Historically, the response rate for immunosuppressive therapy is in the order of 60% to 70% and complete, like 10%. So having people 40% to 50% responding complete response actually looks like you’re really changing the natural history of the disease. And this is what was submitted to the FDA last year and this year, and this is what led to the approval of the combination of eltrombopag to standard horse ATG cyclosporine in frontline treatment for severe aplastic anemia.

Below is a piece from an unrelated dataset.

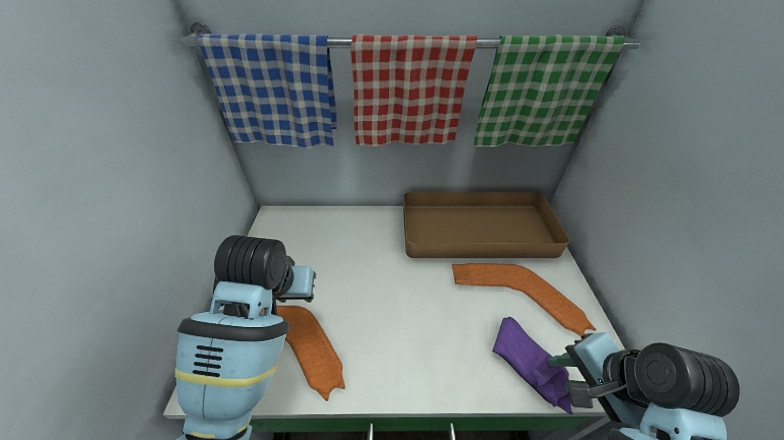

So the standard regimen of severe aplastic anemia in terms of immunosuppressive therapy is ATG plus cyclosporine. Now, in the United States and some parts of the world, the preferred treatment is with horse ATG cyclosporine because it gives better results compared with all the other therapies like rabbit ATG cyclosporine. Now, rabbit ATG cyclosporine is given in many parts of the world because horse ATG is not available. The frontline regimen involves a combination of ATG plus cyclosporine, preferably horse ATG cyclosporine, which is the regimen that has been associated with higher overall response rates and long-term survival. In fact, there have been studies comparing horse versus rabbit ATG, and results from most prospective studies show that there is a benefit toward the horse ATG regimen, which is interestingly a less potent immunosuppressant regimen, which was unexpected given that more potent regimens were investigated, but they did not yield better results, so the standard is horse ATG cyclosporine.

Now, what’s probably going to change with the approval of eltrombopag is that given the higher overall response rates and complete response rates—and decreasing that pool of patients who actually are refractory to frontline therapy—I anticipate that most will end up incorporating eltrombopag to horse ATG cyclosporine like it was in the application for the FDA and the recent approval. So before it was just IST, or immunosuppressive therapy. I suspect that now with this data, the combination will be commonly applied.